In June, there was more than 1.85 million people having to wait more than 18 weeks for treatment number, the highest since records began.

In addition, the number of people going to accident and emergency units and being referred to cancer specialist have fallen by 30 per cent when compared to the same time period last year.

Worryingly, rates for breast cancer referrals have dropped by 43 per cent, with figures down from 14,885 in June 2019 to 8,495 in June 2020.

Sara Bainbridge, head of policy and influence at Macmillan Cancer Support, said the figures “worryingly low” and suggest “an alarming backlog of undiagnosed cancer”.

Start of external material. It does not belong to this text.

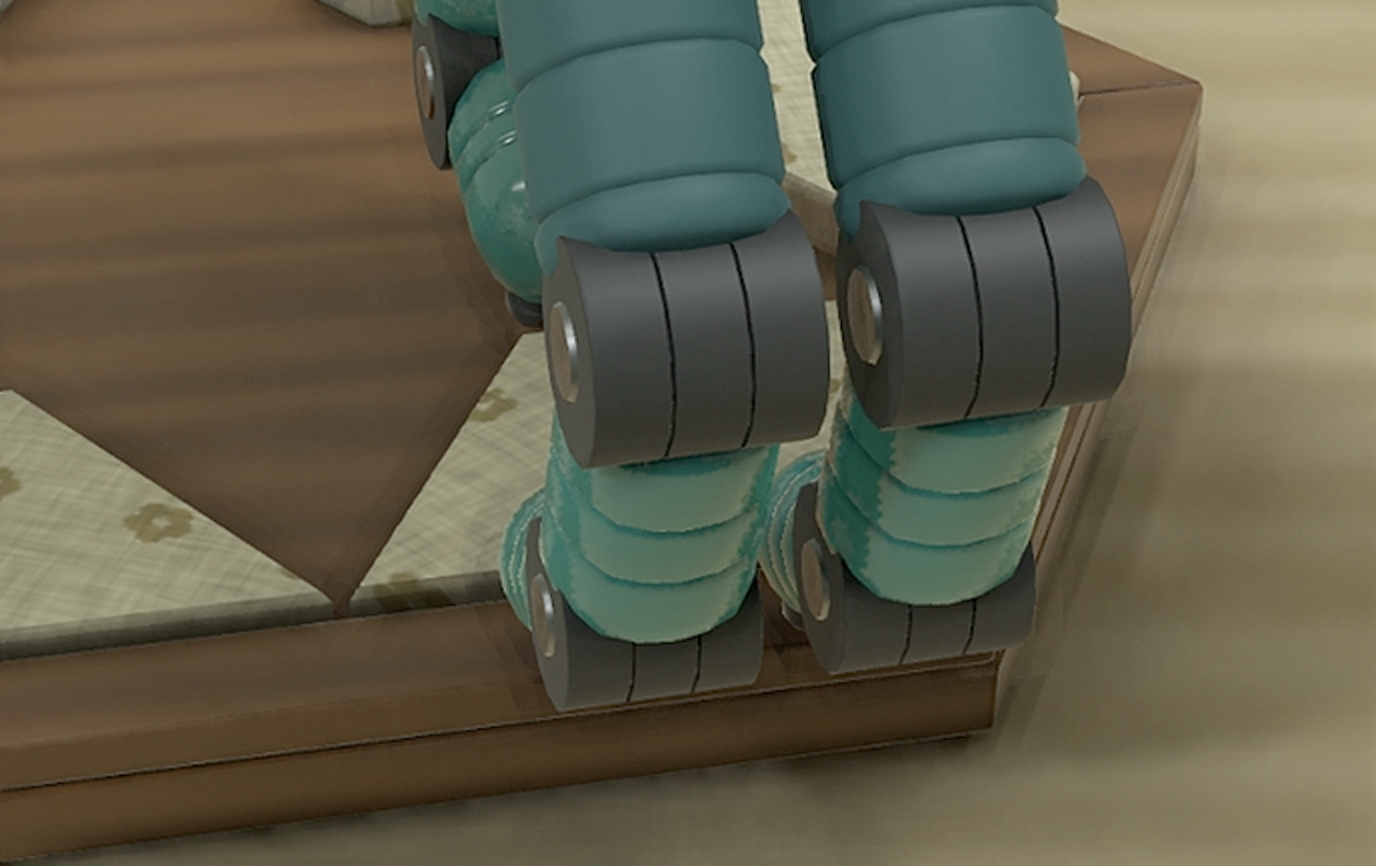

She added: “This could directly impact on many of these people’s chances of survival. To ensure services are able to catch up, we need the Government to deliver the recovery plan promised and continue to address the scale of the challenge by securing more staffing and resources.”

An NHS spokesperson told the Daily Telegraph that 85,000 people have started cancer treatment since the beginning of the pandemic.

The spokesperson added: “More people are now coming forward for a cancer check, with 45,000 extra referrals this month, and the key point remains that anyone who is concerned about a possible symptom should contact their GP and get a check-up.”

Dr Nick Scriven, immediate past president of the Society for Acute Medicine, said: “These are worrying times for the NHS given the threat of a second wave of COVID-19 in addition to all of the other pre-existing issues such as bed capacity, staffing, funding and social care provision.

“Performance remains poor and concerning and, with what we know will be a challenging winter ahead, it will take more than a token cash injection announced by the Prime Minister this week to make up for years of neglect.”